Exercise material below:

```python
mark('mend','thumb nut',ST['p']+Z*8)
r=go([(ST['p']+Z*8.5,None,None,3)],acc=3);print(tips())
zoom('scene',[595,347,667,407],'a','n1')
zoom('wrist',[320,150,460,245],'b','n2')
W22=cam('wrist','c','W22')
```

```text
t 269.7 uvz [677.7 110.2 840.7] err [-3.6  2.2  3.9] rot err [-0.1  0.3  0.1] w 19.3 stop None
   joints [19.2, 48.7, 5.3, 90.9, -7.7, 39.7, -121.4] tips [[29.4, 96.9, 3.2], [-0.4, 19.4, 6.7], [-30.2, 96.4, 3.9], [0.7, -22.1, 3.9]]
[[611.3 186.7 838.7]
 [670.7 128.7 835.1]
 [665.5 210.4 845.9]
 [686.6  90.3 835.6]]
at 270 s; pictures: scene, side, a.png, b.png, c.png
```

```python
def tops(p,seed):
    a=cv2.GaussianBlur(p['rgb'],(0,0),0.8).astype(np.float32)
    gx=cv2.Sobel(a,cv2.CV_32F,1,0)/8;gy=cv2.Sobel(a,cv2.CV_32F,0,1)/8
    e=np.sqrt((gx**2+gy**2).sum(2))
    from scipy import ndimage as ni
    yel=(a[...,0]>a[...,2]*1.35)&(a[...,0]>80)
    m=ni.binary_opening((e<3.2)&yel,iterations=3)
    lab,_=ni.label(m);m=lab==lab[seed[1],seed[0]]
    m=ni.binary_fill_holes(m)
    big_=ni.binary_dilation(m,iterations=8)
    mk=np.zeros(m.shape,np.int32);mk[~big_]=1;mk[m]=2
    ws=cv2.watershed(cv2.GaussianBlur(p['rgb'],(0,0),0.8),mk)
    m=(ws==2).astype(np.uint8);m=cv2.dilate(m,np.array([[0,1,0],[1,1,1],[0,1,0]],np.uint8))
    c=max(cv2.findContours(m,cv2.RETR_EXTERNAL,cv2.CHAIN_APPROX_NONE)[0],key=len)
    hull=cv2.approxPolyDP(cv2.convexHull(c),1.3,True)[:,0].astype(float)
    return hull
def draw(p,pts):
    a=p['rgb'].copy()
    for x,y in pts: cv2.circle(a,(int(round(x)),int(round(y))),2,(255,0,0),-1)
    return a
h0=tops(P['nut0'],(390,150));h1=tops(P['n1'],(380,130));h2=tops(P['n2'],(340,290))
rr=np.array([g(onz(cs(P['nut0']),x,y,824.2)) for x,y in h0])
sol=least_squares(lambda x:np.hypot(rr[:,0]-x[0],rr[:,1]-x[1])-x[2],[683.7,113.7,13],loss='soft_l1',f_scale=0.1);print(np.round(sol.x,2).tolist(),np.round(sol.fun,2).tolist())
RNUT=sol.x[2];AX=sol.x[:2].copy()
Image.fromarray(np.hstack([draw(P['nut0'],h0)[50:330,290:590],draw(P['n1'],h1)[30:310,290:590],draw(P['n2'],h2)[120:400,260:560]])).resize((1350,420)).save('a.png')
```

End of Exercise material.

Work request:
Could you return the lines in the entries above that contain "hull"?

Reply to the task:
    hull=cv2.approxPolyDP(cv2.convexHull(c),1.3,True)[:,0].astype(float)
    return hull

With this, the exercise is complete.